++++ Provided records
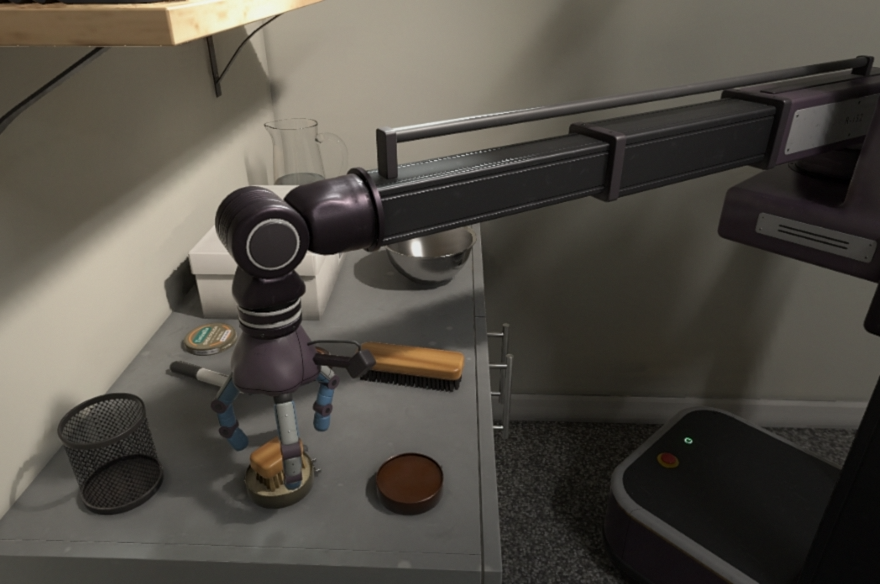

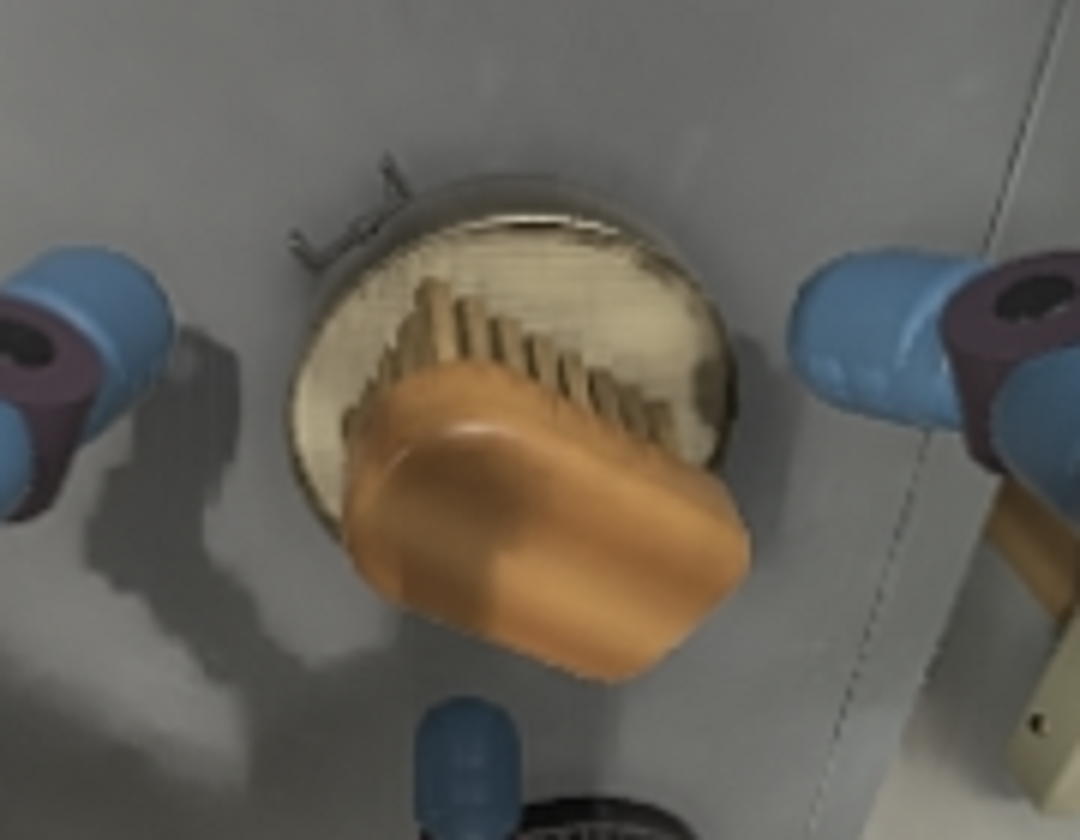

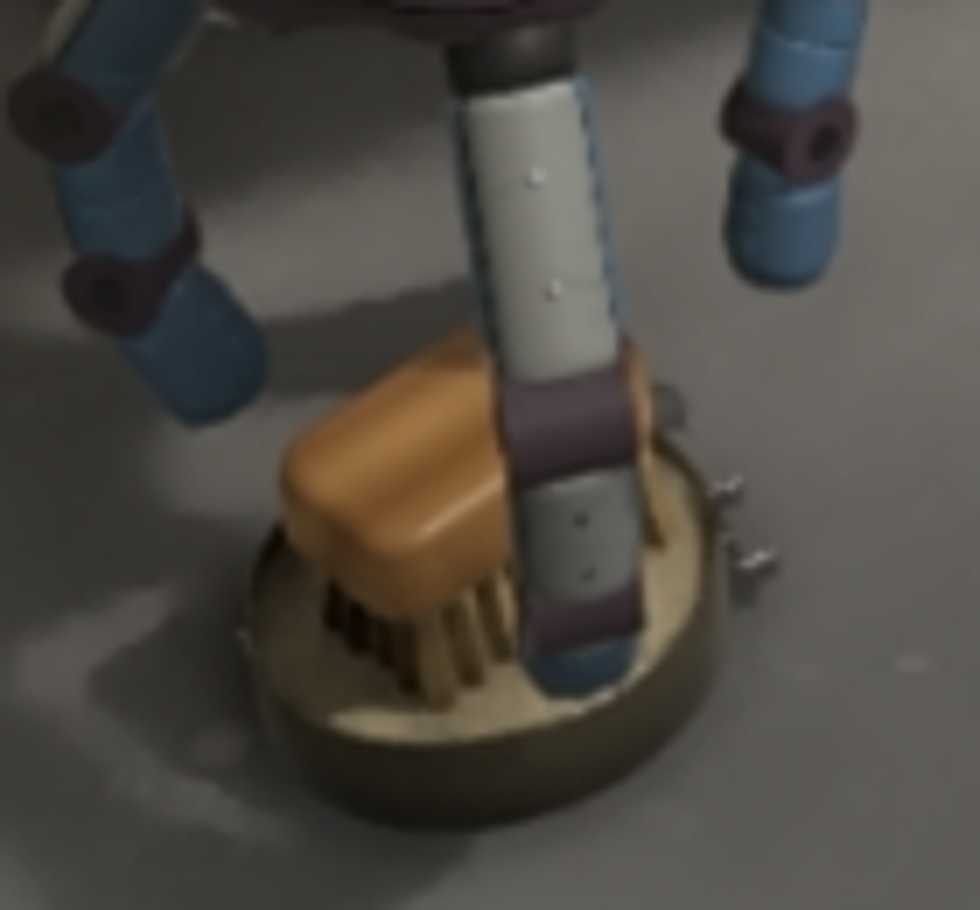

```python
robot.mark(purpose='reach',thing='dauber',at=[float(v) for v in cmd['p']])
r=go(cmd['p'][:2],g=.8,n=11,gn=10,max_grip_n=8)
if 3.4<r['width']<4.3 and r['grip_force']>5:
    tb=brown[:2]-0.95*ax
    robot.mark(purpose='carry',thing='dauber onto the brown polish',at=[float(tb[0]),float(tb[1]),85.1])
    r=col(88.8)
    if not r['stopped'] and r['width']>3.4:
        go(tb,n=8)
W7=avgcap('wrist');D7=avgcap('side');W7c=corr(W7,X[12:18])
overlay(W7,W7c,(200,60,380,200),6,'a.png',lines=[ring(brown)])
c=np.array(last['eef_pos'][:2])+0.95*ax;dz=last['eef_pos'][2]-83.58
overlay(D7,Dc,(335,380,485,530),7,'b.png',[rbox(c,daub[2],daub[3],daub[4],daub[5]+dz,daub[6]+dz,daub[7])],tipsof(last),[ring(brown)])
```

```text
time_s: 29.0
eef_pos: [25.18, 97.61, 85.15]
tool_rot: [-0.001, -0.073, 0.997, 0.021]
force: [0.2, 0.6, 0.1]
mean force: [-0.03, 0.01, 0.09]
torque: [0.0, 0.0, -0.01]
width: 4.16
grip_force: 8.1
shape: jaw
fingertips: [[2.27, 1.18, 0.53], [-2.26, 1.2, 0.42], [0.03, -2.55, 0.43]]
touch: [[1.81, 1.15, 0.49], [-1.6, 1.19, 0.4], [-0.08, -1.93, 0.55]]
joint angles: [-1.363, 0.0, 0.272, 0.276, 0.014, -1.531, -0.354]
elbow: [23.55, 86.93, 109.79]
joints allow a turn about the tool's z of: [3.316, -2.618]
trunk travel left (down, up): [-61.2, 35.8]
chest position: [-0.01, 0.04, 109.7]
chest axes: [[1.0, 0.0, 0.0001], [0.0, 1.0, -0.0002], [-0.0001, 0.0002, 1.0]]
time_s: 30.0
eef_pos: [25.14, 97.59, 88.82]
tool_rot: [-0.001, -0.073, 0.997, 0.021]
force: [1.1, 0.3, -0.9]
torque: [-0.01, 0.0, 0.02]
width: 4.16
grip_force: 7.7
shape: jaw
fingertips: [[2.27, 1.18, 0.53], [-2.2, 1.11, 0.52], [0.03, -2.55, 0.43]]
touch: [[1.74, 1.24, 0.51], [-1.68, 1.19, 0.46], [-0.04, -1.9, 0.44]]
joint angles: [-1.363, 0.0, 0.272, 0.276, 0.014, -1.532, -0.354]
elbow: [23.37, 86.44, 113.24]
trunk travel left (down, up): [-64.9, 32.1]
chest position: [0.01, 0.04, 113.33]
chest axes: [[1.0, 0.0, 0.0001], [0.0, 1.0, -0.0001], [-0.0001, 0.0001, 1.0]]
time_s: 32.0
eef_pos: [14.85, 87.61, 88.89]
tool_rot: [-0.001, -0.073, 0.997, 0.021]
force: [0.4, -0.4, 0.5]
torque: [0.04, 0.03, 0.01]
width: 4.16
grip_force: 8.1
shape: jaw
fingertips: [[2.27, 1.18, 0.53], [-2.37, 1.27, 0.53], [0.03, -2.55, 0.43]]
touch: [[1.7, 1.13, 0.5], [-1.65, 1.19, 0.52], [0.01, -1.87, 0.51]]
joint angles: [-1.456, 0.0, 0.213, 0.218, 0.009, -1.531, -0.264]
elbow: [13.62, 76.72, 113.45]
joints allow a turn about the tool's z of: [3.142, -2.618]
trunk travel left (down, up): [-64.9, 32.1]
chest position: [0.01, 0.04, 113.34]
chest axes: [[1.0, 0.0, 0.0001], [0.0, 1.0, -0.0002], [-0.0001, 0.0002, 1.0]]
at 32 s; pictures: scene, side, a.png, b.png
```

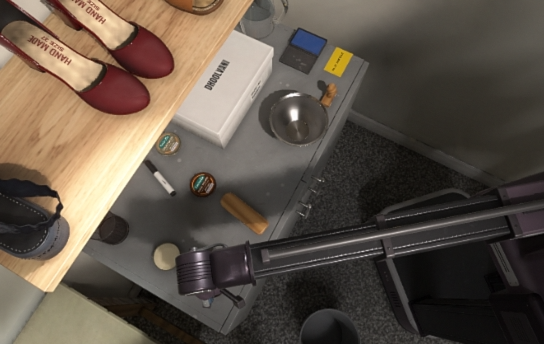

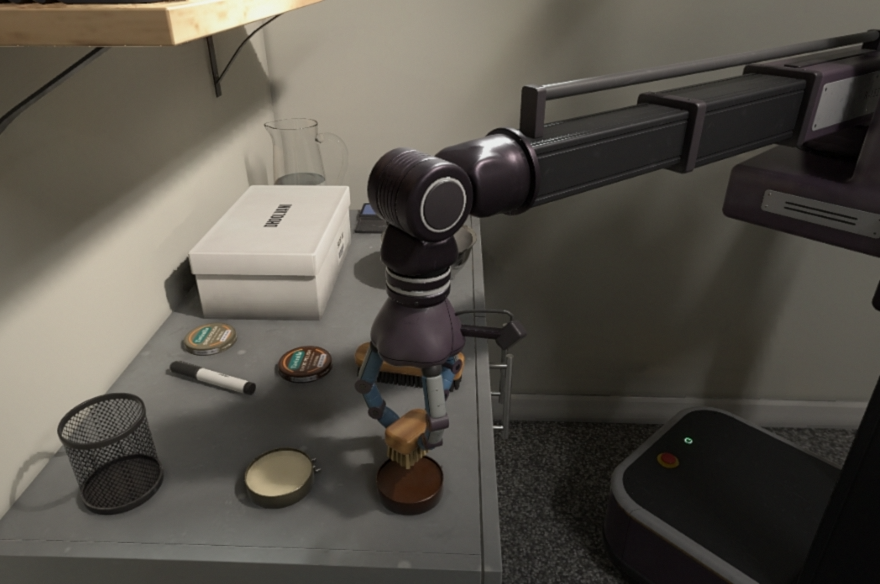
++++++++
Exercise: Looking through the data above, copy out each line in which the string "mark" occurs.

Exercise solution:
robot.mark(purpose='reach',thing='dauber',at=[float(v) for v in cmd['p']])
    robot.mark(purpose='carry',thing='dauber onto the brown polish',at=[float(tb[0]),float(tb[1]),85.1])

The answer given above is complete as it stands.